Streetwise Professor Craig Pirrong: "Back to Futurization - The Consequences of Swap-O-Phobia"
Professor Craig Pirrong ("Back to Futurization: The Consequences of Swap-O-Phobia," Streetwise Professor," (Feb. 2, 2013)) analyzes from an economics perspective the trend involving the conversion of swaps into futures, a.k.a., the "futurization of swaps," that was the subject of a recent CFTC public roundtable and two past commentaries of ours published in the Cabinet. (See Zwirb comment of Jan. 31, 2013 and Lofchie comment of September 4, 2012.) Pirrong states that the main driver for this trend is the different regulatory treatment of the two products, a differential that favors futures over swaps. According to Pirrong, the differential makes little economic sense, since the products involved are economically equivalent, and that this equivalence is borne out by the similar experiences of the CME and LCH in managing the default of futures and swap positions in the Lehman bankruptcy. He argues that "imposing differential margins based on a name difference - rather than economic differences - can't make things better, and could well make them worse."
Commentary
In our previous comments on this development, we likewise observed that the transition from swaps to futures was in name only, and that it was motivated by the CFTC's completely disparate regulatory treatment of futures (which are favored) and swaps (which are disfavored).

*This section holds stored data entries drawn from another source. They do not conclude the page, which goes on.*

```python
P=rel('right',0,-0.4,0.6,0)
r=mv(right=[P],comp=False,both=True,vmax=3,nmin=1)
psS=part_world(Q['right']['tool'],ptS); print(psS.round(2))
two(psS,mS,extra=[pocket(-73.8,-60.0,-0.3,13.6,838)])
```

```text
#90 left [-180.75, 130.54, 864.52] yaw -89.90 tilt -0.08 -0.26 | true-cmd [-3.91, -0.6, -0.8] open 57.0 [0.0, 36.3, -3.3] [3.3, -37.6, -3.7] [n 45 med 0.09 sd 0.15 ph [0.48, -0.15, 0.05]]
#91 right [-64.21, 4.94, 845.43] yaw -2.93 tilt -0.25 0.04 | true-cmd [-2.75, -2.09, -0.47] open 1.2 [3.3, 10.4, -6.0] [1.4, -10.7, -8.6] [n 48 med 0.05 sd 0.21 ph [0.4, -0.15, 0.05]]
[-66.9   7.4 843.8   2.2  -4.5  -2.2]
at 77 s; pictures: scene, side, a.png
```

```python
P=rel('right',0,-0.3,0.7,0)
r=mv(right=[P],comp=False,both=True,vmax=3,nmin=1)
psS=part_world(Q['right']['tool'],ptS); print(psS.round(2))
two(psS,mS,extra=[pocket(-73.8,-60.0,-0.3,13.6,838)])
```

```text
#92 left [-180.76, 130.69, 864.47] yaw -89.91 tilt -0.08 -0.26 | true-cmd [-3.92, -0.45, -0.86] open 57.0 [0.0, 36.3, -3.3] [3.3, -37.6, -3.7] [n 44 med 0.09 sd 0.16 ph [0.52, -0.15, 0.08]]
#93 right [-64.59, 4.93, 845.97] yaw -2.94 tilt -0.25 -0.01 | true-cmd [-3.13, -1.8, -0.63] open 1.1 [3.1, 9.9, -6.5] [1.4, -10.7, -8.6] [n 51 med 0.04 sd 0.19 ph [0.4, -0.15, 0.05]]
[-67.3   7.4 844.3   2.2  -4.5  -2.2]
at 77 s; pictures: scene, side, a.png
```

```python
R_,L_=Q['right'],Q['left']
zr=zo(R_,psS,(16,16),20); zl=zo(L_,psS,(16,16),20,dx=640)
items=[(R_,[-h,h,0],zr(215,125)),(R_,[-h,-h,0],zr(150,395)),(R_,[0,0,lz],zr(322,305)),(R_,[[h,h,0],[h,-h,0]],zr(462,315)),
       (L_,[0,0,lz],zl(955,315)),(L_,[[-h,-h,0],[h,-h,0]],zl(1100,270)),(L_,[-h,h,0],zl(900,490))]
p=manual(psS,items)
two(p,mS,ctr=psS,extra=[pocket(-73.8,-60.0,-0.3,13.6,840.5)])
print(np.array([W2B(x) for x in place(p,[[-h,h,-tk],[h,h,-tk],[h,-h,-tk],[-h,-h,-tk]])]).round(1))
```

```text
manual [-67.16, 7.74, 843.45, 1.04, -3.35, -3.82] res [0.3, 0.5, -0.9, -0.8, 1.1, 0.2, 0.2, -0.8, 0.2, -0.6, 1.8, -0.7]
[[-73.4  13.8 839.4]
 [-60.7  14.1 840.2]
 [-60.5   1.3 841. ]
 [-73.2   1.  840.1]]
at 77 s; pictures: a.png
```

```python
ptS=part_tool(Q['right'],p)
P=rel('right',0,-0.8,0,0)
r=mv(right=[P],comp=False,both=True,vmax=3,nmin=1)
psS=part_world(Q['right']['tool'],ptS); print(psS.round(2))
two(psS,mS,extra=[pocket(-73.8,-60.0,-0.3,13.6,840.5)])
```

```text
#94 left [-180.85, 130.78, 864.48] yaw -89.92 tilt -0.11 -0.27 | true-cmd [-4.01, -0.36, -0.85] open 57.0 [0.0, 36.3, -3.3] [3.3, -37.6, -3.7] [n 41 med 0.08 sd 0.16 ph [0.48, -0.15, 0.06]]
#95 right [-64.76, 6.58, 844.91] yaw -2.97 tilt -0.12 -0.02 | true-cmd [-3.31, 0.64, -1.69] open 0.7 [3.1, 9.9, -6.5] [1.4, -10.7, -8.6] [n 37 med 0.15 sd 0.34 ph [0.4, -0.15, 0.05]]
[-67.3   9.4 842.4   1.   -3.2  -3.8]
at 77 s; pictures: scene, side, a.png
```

We also observed that, notwithstanding this motivation, the CFTC does not seem alarmed at the apparent end-run around its rules for swaps. Rather, it appears that the agency views it as a positive, with the chairman recently remarking that in the wake of such rules, it's only "natural . . . for some realignment to take place."
But that realignment is motivated not by natural market forces but by artificial regulatory forces that create, according to Pirrong, an artificial advantage for futures and an artificial burden for swaps. Long before the CFTC's construction of what Pirrong calls a "two-sizes-fit-all" regulatory regime, the financial markets were moving toward a clearing model for swaps with the exchange of futures for swaps and the development of a new class of instruments called "cleared OTC derivatives." Indeed, the CFTC initially was quite accommodative of this trend. The OTC market, in other words, was already evolving, albeit incrementally, into the kind of marketplace that Chairman Gensler is aspiring to create. But rather than allow this movement to proceed naturally, Congress and the CFTC in the wake of the financial crisis apparently decided to jumpstart the process. The result, as we have previously noted, has led to a flight of market participants from the new regulatory regime created for swaps to the old one for futures, creating an internal form of regulatory arbitrage within the CFTC's own space.